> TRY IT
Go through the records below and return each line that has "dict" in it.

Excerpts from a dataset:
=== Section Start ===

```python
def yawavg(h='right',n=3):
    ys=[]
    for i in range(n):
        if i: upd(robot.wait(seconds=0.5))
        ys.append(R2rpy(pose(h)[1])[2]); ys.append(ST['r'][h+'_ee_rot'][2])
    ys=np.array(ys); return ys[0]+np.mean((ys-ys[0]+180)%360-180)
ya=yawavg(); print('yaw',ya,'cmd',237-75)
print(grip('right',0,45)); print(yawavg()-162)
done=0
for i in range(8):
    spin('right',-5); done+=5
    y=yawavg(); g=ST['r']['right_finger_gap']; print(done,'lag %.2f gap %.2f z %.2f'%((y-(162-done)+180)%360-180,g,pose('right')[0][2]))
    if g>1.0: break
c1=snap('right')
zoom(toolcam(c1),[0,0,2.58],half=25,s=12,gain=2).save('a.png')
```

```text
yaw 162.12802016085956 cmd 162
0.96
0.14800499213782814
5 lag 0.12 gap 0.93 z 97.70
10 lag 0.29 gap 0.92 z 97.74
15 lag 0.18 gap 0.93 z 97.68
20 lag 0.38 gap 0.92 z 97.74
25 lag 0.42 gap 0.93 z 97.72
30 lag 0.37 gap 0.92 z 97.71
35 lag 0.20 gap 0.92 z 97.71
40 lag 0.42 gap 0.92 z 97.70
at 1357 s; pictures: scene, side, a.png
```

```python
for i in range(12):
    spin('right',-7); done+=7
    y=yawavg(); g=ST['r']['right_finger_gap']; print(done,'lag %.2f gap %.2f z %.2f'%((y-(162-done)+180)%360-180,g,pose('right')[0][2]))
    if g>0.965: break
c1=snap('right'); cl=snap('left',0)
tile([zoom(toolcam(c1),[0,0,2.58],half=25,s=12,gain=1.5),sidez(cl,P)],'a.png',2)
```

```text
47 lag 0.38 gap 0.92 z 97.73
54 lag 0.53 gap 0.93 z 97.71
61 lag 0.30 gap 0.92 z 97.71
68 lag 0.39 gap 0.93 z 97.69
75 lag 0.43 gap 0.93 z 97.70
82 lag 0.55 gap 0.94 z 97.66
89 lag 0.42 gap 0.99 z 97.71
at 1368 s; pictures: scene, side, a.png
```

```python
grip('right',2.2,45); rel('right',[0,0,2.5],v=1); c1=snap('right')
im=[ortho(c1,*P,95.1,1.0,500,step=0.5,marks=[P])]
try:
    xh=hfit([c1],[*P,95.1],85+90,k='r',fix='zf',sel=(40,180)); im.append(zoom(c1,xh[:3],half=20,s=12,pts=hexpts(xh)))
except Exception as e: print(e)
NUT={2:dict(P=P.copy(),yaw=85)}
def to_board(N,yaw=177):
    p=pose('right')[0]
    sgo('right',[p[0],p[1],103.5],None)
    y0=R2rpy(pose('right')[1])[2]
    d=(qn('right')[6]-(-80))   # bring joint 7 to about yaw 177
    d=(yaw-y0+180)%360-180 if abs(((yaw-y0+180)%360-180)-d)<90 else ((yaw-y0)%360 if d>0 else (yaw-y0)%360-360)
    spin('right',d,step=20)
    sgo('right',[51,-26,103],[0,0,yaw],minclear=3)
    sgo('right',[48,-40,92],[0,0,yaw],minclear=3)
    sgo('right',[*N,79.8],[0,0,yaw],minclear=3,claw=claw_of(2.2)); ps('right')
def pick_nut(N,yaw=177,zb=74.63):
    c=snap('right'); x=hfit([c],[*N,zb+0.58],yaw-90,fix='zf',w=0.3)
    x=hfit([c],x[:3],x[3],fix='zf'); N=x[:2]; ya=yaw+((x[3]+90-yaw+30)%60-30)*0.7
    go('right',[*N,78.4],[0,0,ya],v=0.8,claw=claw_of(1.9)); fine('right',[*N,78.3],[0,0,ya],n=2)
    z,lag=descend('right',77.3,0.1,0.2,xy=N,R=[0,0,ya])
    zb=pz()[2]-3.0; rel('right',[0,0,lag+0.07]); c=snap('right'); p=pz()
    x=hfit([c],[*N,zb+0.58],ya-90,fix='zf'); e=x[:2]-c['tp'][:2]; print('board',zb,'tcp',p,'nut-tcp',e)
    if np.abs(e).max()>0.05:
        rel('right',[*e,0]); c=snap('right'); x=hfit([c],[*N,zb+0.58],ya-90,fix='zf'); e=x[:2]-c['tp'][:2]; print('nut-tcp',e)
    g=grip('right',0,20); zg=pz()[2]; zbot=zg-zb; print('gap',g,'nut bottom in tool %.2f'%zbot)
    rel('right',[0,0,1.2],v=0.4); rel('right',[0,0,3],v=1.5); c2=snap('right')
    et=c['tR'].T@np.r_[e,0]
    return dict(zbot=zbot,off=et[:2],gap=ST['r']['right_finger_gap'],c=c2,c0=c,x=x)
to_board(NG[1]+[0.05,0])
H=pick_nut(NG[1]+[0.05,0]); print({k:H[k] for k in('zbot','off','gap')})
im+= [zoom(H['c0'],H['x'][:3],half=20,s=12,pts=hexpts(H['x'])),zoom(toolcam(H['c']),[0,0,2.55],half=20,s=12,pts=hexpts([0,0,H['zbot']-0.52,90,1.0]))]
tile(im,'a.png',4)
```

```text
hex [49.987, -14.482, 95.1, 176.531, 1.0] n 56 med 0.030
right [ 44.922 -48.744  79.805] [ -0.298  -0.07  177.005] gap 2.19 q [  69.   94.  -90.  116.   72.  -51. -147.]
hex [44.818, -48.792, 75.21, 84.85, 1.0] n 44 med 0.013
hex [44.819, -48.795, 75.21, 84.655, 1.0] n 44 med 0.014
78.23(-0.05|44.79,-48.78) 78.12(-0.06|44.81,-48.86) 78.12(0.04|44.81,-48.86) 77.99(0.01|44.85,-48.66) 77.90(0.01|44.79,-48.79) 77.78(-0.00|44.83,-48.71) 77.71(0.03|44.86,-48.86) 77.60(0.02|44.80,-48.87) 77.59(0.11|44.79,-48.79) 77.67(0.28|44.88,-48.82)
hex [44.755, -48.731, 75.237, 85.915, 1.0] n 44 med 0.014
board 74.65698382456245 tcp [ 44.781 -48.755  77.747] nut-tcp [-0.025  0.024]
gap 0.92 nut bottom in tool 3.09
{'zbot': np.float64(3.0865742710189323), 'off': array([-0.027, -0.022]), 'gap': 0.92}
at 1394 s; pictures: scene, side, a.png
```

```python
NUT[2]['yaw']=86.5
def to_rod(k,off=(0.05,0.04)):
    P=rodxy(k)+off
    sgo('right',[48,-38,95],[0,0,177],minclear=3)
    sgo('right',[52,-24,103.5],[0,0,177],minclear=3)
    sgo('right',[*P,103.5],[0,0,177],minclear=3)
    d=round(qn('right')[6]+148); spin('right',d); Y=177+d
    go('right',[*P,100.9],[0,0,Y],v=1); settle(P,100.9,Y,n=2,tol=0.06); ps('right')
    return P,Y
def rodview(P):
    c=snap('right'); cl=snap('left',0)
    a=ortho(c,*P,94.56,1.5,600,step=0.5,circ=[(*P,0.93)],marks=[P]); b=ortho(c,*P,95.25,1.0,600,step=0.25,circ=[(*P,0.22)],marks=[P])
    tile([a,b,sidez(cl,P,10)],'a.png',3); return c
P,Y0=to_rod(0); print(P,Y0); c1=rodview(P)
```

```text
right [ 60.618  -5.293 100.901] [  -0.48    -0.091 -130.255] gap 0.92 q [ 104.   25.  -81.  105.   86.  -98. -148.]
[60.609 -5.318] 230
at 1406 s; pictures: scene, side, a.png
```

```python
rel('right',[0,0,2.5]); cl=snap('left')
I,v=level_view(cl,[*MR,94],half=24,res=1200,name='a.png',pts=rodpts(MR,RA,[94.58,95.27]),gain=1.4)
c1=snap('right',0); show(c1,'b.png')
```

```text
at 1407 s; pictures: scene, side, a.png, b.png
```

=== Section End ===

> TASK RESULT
NUT={2:dict(P=P.copy(),yaw=85)}
    return dict(zbot=zbot,off=et[:2],gap=ST['r']['right_finger_gap'],c=c2,c0=c,x=x)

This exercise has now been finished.